= Jim Eastwood =

Northern Irish businessman

Charles James Eastwood (born 1978) is a British businessman from Cookstown, Northern Ireland, who was one of the final four contestants in the seventh series of the BBC reality TV series The Apprentice. He was born in Cookstown and is a graduate of the University of Ulster and the University of North Carolina. During his time on The Apprentice, he gained the nickname "Jedi Jim" due to his persuasive abilities and use of mind games. Eastwood is also a former all-Ireland cycling champion.

== The Apprentice ==
In 2011, Eastwood appeared on the seventh series of The Apprentice. He started out well, shining individually despite being on the losing team for three of the first four tasks. He came to prominence on the show after persuading his team leader Leon Doyle to select a different person to bring back into the boardroom after he had already decided Jim would be one of the two candidates. Eastwood then drifted for the next few tasks, only just avoiding being fired in week 5 after a poor product naming decision. From then on, he was branded "evil" and was branded by Lord Sugar's aide at the time Nick Hewer as "spooky" because of his apparent decision to use his abilities of persuasion more aggressively, having another narrow escape in week 7 as project manager, when his mistake in negotiation over advertising space in the Hip Replacement magazine cost the team victory.

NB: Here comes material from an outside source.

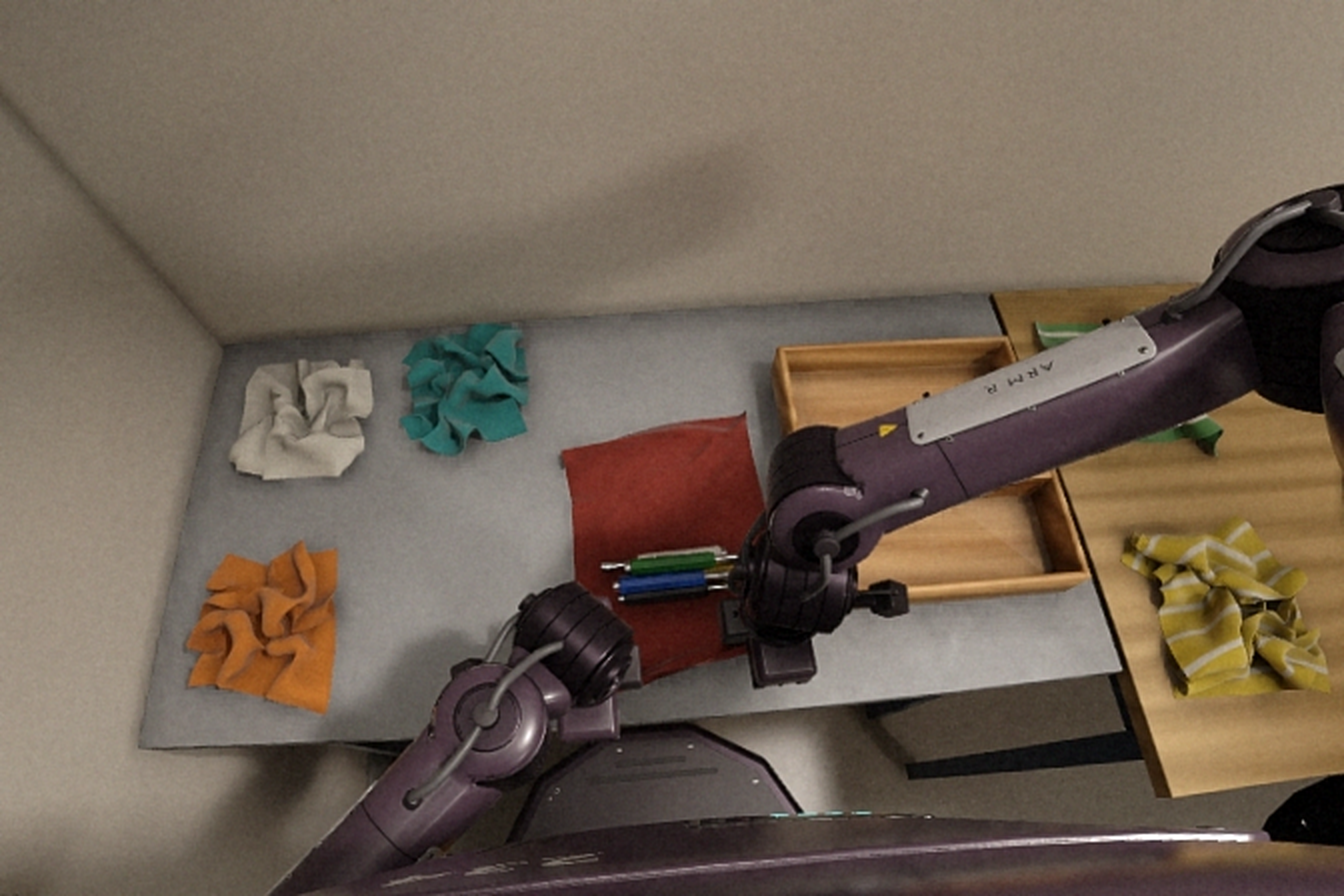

However, Eastwood had a return to form in week 9, when he not only designed a well-received luxury biscuit called Special Stars, but also helped secure the biggest victory ever seen in the UK version of The Apprentice, by delivering a pitch to Asda that persuaded them to place an order of 800,000 units. Eastwood once again shone in the reinvestment task with huge sales of umbrellas, although his performance, and that of Susan Ma, was overshadowed by the bizarre decisions of his project manager Natasha Scribbins, who failed to understand the point of the task and refused to reinvest on the second day in any substantial quantity. Eastwood reached the final despite a second disastrous loss as project manager, in which Venture's concept for a Mexican restaurant lost in every single category to Logic, made worse by the failure to produce any financial plan for the pitch. Jim's survival was mostly a result of Natasha taking a total backseat on the task, despite possessing a degree in hospitality, but he was nonetheless tipped for victory by previous candidates. Though he was dubbed "The World's Greatest Salesman" by Lord Sugar, he failed to win as the interviewers considered his business plan an attempt to ingratiate himself with Lord Sugar.

== After The Apprentice ==
After The Apprentice, Eastwood set up his own business as a public speaker. His nickname has also been featured on a t-shirt, one of which was given by Eastwood to host Dara Ó Briain on The Apprentice: You're Fired!.

He was hired as the Regional Vice President of Groupon Ltd for the UK and Ireland in November 2011. Since March 2017, he serves as the Global Sales Director for Travel Counsellors Ltd.